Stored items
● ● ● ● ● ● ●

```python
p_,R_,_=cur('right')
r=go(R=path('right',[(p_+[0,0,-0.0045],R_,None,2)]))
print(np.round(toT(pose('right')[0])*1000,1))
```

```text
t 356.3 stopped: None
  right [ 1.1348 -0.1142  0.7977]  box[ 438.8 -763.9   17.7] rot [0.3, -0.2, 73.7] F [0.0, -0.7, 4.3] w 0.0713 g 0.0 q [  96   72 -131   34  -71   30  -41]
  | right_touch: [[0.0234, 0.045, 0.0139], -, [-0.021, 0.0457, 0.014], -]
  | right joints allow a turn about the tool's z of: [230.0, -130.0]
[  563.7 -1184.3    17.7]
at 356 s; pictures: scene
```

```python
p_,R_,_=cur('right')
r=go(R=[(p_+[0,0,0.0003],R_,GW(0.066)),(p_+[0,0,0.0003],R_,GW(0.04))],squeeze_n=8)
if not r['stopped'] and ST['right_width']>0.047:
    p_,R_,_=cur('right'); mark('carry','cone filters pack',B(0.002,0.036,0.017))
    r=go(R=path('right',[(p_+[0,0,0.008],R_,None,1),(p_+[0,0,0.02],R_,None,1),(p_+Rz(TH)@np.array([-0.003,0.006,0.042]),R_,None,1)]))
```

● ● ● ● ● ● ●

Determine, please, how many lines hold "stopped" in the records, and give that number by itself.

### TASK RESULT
2